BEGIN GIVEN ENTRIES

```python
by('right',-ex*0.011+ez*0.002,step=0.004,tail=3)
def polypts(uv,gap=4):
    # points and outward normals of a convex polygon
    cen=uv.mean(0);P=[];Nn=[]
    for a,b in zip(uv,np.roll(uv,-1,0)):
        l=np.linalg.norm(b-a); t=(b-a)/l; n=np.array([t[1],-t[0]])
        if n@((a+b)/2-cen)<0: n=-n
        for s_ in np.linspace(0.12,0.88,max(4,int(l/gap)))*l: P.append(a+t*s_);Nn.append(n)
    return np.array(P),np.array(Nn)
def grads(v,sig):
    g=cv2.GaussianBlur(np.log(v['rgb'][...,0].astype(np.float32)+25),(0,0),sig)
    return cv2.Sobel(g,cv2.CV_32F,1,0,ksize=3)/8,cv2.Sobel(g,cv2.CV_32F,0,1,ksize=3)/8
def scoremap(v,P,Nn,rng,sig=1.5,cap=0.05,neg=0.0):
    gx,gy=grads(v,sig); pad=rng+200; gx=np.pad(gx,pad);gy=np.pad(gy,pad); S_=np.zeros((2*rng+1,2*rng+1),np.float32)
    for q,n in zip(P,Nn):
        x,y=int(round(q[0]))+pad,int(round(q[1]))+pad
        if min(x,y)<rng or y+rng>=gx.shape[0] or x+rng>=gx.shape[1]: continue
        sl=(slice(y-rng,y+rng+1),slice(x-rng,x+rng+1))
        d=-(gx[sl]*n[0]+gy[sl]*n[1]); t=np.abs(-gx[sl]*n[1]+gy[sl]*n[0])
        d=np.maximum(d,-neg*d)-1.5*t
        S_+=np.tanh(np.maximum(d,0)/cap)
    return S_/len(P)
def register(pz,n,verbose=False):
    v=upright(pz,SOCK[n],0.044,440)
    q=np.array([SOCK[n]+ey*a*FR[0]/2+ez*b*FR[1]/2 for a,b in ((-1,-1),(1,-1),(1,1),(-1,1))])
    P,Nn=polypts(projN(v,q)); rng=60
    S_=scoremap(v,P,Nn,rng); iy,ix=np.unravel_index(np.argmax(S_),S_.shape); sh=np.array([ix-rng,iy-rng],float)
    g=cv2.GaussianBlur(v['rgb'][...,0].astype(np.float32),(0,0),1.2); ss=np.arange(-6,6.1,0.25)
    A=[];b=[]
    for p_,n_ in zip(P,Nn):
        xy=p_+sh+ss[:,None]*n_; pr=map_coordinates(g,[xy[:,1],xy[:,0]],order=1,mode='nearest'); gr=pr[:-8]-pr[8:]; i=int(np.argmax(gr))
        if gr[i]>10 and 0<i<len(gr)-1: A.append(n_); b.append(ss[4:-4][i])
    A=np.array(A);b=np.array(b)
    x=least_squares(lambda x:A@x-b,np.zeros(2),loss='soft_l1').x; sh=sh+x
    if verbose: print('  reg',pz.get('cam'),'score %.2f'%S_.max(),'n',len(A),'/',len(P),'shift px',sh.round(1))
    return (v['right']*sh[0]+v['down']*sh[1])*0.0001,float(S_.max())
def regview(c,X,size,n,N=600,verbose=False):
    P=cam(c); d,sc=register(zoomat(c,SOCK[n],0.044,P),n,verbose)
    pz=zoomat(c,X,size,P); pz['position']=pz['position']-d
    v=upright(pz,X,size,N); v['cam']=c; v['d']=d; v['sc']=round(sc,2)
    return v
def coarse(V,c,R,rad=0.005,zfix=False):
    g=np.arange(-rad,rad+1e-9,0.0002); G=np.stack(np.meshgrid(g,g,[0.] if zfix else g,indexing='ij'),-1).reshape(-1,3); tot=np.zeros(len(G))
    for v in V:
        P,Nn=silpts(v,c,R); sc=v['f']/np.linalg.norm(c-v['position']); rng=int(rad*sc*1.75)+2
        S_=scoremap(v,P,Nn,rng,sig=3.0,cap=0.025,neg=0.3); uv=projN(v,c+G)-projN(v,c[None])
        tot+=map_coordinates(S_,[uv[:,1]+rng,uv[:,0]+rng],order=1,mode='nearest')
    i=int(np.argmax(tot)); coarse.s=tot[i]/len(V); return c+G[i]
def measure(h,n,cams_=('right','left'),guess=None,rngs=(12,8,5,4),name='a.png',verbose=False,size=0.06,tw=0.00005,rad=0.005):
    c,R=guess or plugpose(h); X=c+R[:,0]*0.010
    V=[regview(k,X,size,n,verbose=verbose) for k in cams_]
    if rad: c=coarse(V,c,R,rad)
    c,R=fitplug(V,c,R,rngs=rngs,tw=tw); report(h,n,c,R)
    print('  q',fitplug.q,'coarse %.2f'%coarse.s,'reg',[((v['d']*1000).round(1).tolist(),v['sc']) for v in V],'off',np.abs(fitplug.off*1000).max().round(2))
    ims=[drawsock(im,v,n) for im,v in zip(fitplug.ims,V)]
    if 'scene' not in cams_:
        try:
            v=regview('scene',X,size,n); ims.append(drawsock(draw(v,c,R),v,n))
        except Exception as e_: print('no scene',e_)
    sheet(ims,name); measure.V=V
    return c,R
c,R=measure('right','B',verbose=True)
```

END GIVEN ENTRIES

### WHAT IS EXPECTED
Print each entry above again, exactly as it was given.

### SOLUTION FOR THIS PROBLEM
```python
by('right',-ex*0.011+ez*0.002,step=0.004,tail=3)
def polypts(uv,gap=4):
    # points and outward normals of a convex polygon
    cen=uv.mean(0);P=[];Nn=[]
    for a,b in zip(uv,np.roll(uv,-1,0)):
        l=np.linalg.norm(b-a); t=(b-a)/l; n=np.array([t[1],-t[0]])
        if n@((a+b)/2-cen)<0: n=-n
        for s_ in np.linspace(0.12,0.88,max(4,int(l/gap)))*l: P.append(a+t*s_);Nn.append(n)
    return np.array(P),np.array(Nn)
def grads(v,sig):
    g=cv2.GaussianBlur(np.log(v['rgb'][...,0].astype(np.float32)+25),(0,0),sig)
    return cv2.Sobel(g,cv2.CV_32F,1,0,ksize=3)/8,cv2.Sobel(g,cv2.CV_32F,0,1,ksize=3)/8
def scoremap(v,P,Nn,rng,sig=1.5,cap=0.05,neg=0.0):
    gx,gy=grads(v,sig); pad=rng+200; gx=np.pad(gx,pad);gy=np.pad(gy,pad); S_=np.zeros((2*rng+1,2*rng+1),np.float32)
    for q,n in zip(P,Nn):
        x,y=int(round(q[0]))+pad,int(round(q[1]))+pad
        if min(x,y)<rng or y+rng>=gx.shape[0] or x+rng>=gx.shape[1]: continue
        sl=(slice(y-rng,y+rng+1),slice(x-rng,x+rng+1))
        d=-(gx[sl]*n[0]+gy[sl]*n[1]); t=np.abs(-gx[sl]*n[1]+gy[sl]*n[0])
        d=np.maximum(d,-neg*d)-1.5*t
        S_+=np.tanh(np.maximum(d,0)/cap)
    return S_/len(P)
def register(pz,n,verbose=False):
    v=upright(pz,SOCK[n],0.044,440)
    q=np.array([SOCK[n]+ey*a*FR[0]/2+ez*b*FR[1]/2 for a,b in ((-1,-1),(1,-1),(1,1),(-1,1))])
    P,Nn=polypts(projN(v,q)); rng=60
    S_=scoremap(v,P,Nn,rng); iy,ix=np.unravel_index(np.argmax(S_),S_.shape); sh=np.array([ix-rng,iy-rng],float)
    g=cv2.GaussianBlur(v['rgb'][...,0].astype(np.float32),(0,0),1.2); ss=np.arange(-6,6.1,0.25)
    A=[];b=[]
    for p_,n_ in zip(P,Nn):
        xy=p_+sh+ss[:,None]*n_; pr=map_coordinates(g,[xy[:,1],xy[:,0]],order=1,mode='nearest'); gr=pr[:-8]-pr[8:]; i=int(np.argmax(gr))
        if gr[i]>10 and 0<i<len(gr)-1: A.append(n_); b.append(ss[4:-4][i])
    A=np.array(A);b=np.array(b)
    x=least_squares(lambda x:A@x-b,np.zeros(2),loss='soft_l1').x; sh=sh+x
    if verbose: print('  reg',pz.get('cam'),'score %.2f'%S_.max(),'n',len(A),'/',len(P),'shift px',sh.round(1))
    return (v['right']*sh[0]+v['down']*sh[1])*0.0001,float(S_.max())
def regview(c,X,size,n,N=600,verbose=False):
    P=cam(c); d,sc=register(zoomat(c,SOCK[n],0.044,P),n,verbose)
    pz=zoomat(c,X,size,P); pz['position']=pz['position']-d
    v=upright(pz,X,size,N); v['cam']=c; v['d']=d; v['sc']=round(sc,2)
    return v
def coarse(V,c,R,rad=0.005,zfix=False):
    g=np.arange(-rad,rad+1e-9,0.0002); G=np.stack(np.meshgrid(g,g,[0.] if zfix else g,indexing='ij'),-1).reshape(-1,3); tot=np.zeros(len(G))
    for v in V:
        P,Nn=silpts(v,c,R); sc=v['f']/np.linalg.norm(c-v['position']); rng=int(rad*sc*1.75)+2
        S_=scoremap(v,P,Nn,rng,sig=3.0,cap=0.025,neg=0.3); uv=projN(v,c+G)-projN(v,c[None])
        tot+=map_coordinates(S_,[uv[:,1]+rng,uv[:,0]+rng],order=1,mode='nearest')
    i=int(np.argmax(tot)); coarse.s=tot[i]/len(V); return c+G[i]
def measure(h,n,cams_=('right','left'),guess=None,rngs=(12,8,5,4),name='a.png',verbose=False,size=0.06,tw=0.00005,rad=0.005):
    c,R=guess or plugpose(h); X=c+R[:,0]*0.010
    V=[regview(k,X,size,n,verbose=verbose) for k in cams_]
    if rad: c=coarse(V,c,R,rad)
    c,R=fitplug(V,c,R,rngs=rngs,tw=tw); report(h,n,c,R)
    print('  q',fitplug.q,'coarse %.2f'%coarse.s,'reg',[((v['d']*1000).round(1).tolist(),v['sc']) for v in V],'off',np.abs(fitplug.off*1000).max().round(2))
    ims=[drawsock(im,v,n) for im,v in zip(fitplug.ims,V)]
    if 'scene' not in cams_:
        try:
            v=regview('scene',X,size,n); ims.append(drawsock(draw(v,c,R),v,n))
        except Exception as e_: print('no scene',e_)
    sheet(ims,name); measure.V=V
    return c,R
c,R=measure('right','B',verbose=True)
```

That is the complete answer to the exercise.